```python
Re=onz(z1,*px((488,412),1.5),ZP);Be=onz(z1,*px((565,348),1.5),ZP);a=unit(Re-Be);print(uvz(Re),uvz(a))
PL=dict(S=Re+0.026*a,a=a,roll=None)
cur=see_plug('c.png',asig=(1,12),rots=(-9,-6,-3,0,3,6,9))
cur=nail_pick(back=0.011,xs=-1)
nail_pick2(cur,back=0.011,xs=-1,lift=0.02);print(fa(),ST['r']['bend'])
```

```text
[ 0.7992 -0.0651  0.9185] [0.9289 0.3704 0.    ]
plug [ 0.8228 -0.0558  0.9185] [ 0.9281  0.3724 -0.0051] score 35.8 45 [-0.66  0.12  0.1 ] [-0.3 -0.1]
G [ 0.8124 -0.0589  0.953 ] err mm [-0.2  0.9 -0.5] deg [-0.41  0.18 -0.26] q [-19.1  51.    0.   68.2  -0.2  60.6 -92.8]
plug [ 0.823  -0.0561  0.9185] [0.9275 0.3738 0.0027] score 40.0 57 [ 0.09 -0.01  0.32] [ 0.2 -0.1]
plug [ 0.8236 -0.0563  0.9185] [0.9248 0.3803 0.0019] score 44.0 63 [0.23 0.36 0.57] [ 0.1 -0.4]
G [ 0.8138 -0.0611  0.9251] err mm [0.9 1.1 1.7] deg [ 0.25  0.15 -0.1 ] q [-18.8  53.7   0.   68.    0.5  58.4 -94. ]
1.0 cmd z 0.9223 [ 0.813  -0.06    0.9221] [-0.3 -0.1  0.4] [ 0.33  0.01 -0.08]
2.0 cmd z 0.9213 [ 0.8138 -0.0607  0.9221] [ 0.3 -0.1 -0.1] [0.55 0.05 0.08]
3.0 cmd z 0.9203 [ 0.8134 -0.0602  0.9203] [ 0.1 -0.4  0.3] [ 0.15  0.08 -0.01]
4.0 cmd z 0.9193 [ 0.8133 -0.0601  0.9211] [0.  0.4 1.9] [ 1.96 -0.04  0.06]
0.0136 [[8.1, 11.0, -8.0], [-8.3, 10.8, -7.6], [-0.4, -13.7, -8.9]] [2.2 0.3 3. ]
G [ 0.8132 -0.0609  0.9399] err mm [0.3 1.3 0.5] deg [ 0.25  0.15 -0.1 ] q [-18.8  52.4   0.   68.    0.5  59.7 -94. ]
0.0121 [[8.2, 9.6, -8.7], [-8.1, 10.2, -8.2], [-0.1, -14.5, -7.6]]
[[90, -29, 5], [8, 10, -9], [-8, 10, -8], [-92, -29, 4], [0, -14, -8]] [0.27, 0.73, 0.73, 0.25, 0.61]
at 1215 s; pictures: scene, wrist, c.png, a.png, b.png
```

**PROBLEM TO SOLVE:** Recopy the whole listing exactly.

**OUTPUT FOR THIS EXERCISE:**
```python
Re=onz(z1,*px((488,412),1.5),ZP);Be=onz(z1,*px((565,348),1.5),ZP);a=unit(Re-Be);print(uvz(Re),uvz(a))
PL=dict(S=Re+0.026*a,a=a,roll=None)
cur=see_plug('c.png',asig=(1,12),rots=(-9,-6,-3,0,3,6,9))
cur=nail_pick(back=0.011,xs=-1)
nail_pick2(cur,back=0.011,xs=-1,lift=0.02);print(fa(),ST['r']['bend'])
```

```text
[ 0.7992 -0.0651  0.9185] [0.9289 0.3704 0.    ]
plug [ 0.8228 -0.0558  0.9185] [ 0.9281  0.3724 -0.0051] score 35.8 45 [-0.66  0.12  0.1 ] [-0.3 -0.1]
G [ 0.8124 -0.0589  0.953 ] err mm [-0.2  0.9 -0.5] deg [-0.41  0.18 -0.26] q [-19.1  51.    0.   68.2  -0.2  60.6 -92.8]
plug [ 0.823  -0.0561  0.9185] [0.9275 0.3738 0.0027] score 40.0 57 [ 0.09 -0.01  0.32] [ 0.2 -0.1]
plug [ 0.8236 -0.0563  0.9185] [0.9248 0.3803 0.0019] score 44.0 63 [0.23 0.36 0.57] [ 0.1 -0.4]
G [ 0.8138 -0.0611  0.9251] err mm [0.9 1.1 1.7] deg [ 0.25  0.15 -0.1 ] q [-18.8  53.7   0.   68.    0.5  58.4 -94. ]
1.0 cmd z 0.9223 [ 0.813  -0.06    0.9221] [-0.3 -0.1  0.4] [ 0.33  0.01 -0.08]
2.0 cmd z 0.9213 [ 0.8138 -0.0607  0.9221] [ 0.3 -0.1 -0.1] [0.55 0.05 0.08]
3.0 cmd z 0.9203 [ 0.8134 -0.0602  0.9203] [ 0.1 -0.4  0.3] [ 0.15  0.08 -0.01]
4.0 cmd z 0.9193 [ 0.8133 -0.0601  0.9211] [0.  0.4 1.9] [ 1.96 -0.04  0.06]
0.0136 [[8.1, 11.0, -8.0], [-8.3, 10.8, -7.6], [-0.4, -13.7, -8.9]] [2.2 0.3 3. ]
G [ 0.8132 -0.0609  0.9399] err mm [0.3 1.3 0.5] deg [ 0.25  0.15 -0.1 ] q [-18.8  52.4   0.   68.    0.5  59.7 -94. ]
0.0121 [[8.2, 9.6, -8.7], [-8.1, 10.2, -8.2], [-0.1, -14.5, -7.6]]
[[90, -29, 5], [8, 10, -9], [-8, 10, -8], [-92, -29, 4], [0, -14, -8]] [0.27, 0.73, 0.73, 0.25, 0.61]
at 1215 s; pictures: scene, wrist, c.png, a.png, b.png
```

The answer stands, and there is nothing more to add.